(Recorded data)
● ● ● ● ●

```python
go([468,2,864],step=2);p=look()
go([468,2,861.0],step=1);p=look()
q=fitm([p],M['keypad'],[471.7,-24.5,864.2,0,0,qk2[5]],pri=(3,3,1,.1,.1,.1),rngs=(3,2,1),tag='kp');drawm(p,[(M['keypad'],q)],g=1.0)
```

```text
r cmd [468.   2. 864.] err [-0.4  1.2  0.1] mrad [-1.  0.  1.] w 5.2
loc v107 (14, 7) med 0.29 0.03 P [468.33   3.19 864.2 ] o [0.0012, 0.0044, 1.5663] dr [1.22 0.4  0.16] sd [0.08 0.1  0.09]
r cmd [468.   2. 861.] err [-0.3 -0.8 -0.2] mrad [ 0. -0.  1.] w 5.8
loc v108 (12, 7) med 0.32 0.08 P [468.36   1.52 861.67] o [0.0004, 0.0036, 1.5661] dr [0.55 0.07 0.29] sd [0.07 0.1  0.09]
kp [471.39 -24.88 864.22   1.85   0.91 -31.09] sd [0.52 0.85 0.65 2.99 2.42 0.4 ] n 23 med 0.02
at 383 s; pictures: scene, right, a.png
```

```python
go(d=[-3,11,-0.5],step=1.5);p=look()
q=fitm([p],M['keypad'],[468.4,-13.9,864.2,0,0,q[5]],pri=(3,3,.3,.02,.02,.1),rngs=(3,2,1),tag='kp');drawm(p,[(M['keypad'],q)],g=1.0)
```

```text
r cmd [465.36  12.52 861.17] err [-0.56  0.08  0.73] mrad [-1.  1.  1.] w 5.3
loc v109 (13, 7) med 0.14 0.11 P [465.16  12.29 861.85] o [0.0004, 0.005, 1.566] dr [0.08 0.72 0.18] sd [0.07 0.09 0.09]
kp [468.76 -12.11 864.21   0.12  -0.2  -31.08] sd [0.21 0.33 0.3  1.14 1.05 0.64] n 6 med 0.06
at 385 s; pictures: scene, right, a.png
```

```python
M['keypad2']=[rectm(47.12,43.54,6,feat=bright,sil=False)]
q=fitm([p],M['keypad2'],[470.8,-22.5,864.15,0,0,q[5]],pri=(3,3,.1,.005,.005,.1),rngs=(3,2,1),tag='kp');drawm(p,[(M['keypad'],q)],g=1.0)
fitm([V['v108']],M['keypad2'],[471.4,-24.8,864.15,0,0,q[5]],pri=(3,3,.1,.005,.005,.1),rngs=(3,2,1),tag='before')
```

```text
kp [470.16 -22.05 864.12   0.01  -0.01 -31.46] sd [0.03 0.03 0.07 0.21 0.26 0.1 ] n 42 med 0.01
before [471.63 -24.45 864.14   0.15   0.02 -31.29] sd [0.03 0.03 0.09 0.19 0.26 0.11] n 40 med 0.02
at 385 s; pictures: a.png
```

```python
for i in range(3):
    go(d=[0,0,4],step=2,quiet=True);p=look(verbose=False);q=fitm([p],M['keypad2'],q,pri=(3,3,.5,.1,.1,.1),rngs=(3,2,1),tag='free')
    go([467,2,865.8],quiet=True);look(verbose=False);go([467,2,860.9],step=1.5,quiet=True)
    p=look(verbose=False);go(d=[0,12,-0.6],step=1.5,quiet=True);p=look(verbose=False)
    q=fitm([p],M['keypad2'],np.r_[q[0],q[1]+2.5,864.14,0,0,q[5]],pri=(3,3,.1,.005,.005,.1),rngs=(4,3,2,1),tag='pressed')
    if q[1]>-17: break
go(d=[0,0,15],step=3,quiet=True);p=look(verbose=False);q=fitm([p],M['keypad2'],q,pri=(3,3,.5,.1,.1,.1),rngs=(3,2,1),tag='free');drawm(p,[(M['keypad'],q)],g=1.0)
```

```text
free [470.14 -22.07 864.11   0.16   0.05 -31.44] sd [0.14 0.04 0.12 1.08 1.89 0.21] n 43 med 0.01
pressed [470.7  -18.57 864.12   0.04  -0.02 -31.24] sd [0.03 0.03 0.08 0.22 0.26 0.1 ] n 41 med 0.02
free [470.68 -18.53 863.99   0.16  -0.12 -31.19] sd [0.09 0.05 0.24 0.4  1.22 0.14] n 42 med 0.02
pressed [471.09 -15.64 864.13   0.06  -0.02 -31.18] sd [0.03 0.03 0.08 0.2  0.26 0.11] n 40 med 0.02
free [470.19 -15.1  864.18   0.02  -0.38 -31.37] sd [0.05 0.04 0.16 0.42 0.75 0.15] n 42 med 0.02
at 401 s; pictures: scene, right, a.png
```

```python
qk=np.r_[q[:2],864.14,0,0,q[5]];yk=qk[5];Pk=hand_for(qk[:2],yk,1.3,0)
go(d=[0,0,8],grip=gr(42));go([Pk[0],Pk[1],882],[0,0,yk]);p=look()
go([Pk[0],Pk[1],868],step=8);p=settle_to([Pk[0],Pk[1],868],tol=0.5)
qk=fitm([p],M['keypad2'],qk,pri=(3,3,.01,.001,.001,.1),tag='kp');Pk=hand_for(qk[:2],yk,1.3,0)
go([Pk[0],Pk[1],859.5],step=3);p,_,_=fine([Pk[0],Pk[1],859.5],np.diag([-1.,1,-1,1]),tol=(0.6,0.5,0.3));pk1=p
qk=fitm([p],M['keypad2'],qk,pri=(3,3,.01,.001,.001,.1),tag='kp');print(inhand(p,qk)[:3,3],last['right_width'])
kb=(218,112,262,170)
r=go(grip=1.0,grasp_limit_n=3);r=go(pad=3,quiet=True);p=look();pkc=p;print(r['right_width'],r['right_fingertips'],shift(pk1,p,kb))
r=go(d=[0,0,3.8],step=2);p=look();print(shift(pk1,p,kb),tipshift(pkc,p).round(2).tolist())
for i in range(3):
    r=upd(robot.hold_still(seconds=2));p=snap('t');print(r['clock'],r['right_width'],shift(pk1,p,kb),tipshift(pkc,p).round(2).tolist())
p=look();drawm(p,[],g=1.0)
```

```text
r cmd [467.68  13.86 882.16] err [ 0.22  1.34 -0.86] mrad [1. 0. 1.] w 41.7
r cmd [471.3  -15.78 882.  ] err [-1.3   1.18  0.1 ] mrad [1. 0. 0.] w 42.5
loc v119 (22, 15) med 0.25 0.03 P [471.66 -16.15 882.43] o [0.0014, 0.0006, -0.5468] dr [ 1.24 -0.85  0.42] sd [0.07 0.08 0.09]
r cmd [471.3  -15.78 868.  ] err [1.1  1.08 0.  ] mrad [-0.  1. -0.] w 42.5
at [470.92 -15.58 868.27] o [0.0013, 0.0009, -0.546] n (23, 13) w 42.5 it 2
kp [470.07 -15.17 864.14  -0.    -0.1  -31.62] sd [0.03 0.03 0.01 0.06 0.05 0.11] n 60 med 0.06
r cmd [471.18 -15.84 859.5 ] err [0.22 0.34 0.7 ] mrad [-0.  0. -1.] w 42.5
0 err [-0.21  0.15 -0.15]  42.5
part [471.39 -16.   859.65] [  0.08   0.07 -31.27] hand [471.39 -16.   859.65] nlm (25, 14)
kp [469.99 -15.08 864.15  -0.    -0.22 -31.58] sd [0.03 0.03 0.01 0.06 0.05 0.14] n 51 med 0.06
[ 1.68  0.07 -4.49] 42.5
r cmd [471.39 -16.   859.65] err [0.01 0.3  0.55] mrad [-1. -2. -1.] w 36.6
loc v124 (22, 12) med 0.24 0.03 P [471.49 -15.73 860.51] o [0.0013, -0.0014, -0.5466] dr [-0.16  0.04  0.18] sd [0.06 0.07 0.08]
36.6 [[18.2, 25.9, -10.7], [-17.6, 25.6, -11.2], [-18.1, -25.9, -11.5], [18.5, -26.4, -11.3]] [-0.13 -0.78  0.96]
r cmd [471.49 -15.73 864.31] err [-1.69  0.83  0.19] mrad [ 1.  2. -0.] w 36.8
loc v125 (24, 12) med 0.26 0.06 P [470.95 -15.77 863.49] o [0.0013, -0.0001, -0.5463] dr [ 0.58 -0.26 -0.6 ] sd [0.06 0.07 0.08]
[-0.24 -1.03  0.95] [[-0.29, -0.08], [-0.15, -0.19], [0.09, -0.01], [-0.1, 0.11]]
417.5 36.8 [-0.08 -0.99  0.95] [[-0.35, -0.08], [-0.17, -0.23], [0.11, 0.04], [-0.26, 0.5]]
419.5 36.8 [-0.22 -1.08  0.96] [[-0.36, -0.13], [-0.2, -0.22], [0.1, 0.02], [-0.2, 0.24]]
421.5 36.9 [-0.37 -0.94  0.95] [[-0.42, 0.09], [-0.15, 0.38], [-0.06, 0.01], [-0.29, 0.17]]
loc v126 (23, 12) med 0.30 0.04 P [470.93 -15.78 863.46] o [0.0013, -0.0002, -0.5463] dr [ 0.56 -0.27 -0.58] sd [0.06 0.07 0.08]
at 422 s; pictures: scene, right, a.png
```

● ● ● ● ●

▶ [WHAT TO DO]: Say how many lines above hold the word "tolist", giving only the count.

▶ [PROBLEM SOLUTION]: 2